One of the most important things that a debtor needs to understand about bankruptcy is that it is a financial tool and like with any financial tool, it needs to be incorporated into their overall financial plan. That’s where pre-bankruptcy planning comes in and either saves the debtor money or puts the debtor at risk for a dismissal of their case or even imprisonment.
Here’s what you need to know:
Bankruptcy offers generous exemptions on both the federal and state level. Exemptions are basically assets that cannot be touched by creditors in the bankruptcy case. For example, your homestead can be exempt so that no creditor can force you to sell it to satisfy payment for a debt. When you use pre-bankruptcy planning effectively, you will take moves to maximize the use of these exemptions. But be careful, if your bankruptcy planning moves are perceived to be an effort to defraud the bankruptcy court or creditors you could face a bankruptcy case dismissal or even bankruptcy fraud charges. This is why it’s important to work with a bankruptcy attorney so that you can make the right moves.
Below are a few examples of pre-bankruptcy moves that could be allowable:
- Paying your rent or mortgage in advance before filing bankruptcy.

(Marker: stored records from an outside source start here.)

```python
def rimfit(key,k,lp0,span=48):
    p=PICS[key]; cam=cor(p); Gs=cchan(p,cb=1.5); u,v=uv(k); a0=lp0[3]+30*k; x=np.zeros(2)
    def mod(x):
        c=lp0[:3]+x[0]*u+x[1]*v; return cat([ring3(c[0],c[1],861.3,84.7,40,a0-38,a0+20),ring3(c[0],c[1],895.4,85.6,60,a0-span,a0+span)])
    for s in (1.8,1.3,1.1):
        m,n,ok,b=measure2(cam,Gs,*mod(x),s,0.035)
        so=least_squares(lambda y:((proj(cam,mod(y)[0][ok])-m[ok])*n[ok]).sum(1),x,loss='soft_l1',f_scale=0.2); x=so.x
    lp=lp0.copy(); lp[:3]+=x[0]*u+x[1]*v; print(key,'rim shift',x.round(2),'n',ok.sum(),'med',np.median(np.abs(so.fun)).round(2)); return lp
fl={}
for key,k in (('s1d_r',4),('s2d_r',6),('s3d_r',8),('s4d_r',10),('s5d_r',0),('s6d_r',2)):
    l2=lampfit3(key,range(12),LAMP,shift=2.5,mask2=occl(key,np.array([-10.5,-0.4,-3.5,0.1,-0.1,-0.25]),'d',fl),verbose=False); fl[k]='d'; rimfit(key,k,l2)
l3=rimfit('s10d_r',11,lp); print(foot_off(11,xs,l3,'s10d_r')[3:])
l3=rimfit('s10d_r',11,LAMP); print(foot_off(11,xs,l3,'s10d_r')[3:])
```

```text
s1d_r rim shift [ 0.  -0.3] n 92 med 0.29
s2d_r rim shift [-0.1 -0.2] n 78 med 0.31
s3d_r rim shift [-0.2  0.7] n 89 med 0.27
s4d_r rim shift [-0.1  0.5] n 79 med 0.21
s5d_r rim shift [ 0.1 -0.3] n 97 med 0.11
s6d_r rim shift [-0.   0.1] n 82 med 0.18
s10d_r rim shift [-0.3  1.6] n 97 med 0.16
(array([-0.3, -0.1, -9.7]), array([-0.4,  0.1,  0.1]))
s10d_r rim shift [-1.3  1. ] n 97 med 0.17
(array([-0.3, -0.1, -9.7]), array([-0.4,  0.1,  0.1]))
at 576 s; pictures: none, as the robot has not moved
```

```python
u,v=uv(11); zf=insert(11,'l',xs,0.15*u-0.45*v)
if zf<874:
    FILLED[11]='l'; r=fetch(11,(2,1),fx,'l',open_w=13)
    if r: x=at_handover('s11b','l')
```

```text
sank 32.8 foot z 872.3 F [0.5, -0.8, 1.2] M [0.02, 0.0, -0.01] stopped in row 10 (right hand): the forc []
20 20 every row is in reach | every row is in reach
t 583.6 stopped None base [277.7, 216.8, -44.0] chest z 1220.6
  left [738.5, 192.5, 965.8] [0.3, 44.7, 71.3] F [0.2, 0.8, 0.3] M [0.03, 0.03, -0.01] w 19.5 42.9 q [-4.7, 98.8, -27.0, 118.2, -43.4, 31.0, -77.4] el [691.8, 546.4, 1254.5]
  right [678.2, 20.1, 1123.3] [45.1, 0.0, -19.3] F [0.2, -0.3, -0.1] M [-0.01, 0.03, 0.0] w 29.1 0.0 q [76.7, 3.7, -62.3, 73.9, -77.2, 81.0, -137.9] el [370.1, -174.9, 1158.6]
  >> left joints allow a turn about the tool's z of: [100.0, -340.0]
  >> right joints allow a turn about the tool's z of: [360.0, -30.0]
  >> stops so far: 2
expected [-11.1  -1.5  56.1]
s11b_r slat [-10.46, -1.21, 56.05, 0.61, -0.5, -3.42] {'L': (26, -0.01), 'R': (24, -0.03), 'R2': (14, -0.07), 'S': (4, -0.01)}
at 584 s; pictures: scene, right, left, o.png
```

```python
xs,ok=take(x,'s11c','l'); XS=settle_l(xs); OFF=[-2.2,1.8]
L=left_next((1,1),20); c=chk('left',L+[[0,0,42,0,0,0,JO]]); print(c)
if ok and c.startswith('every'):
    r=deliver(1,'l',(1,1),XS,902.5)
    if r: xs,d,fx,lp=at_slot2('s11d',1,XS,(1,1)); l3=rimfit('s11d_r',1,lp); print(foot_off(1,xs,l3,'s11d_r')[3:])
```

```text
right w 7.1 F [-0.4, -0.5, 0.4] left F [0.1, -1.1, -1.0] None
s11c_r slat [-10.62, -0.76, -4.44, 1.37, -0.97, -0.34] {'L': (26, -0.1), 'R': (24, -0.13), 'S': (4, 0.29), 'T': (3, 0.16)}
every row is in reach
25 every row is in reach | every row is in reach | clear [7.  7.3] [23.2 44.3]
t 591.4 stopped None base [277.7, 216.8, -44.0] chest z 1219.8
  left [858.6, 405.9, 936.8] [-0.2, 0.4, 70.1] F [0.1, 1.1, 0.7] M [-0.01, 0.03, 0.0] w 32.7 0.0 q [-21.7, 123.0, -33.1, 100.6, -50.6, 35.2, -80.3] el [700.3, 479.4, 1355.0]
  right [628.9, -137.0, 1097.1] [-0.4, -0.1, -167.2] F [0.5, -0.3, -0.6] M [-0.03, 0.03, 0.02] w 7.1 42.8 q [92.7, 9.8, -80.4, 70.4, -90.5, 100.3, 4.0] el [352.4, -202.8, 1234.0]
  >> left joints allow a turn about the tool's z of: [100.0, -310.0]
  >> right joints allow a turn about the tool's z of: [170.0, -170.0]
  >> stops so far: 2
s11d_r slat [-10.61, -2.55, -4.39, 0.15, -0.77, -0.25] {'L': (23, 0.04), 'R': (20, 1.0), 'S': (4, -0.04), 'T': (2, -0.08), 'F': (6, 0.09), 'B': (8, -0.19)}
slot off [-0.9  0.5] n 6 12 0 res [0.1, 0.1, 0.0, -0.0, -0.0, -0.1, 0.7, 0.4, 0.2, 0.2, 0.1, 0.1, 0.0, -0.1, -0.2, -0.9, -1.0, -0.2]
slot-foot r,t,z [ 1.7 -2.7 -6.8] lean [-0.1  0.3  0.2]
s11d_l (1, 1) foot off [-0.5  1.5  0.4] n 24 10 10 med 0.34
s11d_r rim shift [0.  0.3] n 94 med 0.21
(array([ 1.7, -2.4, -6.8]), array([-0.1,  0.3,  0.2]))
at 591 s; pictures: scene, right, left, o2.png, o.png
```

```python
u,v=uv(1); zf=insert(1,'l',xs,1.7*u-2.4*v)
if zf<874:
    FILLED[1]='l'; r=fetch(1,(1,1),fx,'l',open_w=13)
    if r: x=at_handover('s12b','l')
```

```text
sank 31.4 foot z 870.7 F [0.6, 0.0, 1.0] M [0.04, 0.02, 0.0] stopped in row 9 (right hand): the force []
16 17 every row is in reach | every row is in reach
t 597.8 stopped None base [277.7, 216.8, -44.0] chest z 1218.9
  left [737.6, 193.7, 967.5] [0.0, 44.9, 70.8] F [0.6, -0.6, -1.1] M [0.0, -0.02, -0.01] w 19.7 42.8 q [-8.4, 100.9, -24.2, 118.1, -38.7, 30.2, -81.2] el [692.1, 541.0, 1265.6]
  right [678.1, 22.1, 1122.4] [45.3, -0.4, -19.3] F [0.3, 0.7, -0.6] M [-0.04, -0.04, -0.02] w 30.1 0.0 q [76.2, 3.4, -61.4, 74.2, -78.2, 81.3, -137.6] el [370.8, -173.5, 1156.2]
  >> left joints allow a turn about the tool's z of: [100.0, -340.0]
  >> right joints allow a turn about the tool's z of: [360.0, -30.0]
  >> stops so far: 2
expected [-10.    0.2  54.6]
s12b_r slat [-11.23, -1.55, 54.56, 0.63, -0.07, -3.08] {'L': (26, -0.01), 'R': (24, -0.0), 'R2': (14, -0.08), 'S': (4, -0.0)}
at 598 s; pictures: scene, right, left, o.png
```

- Paying for food and utilities in advance before filing bankruptcy.
- Paying for medical supplies for yourself or a dependent before filing bankruptcy.
- Paying for your income or property taxes before filing bankruptcy.
And while these pre-bankruptcy moves could be allowable by a bankruptcy trustee, the debtor must be careful that of their payment timing and amount. That’s why working with a bankruptcy attorney during the bankruptcy planning stage is essential to staying on the right side of the law.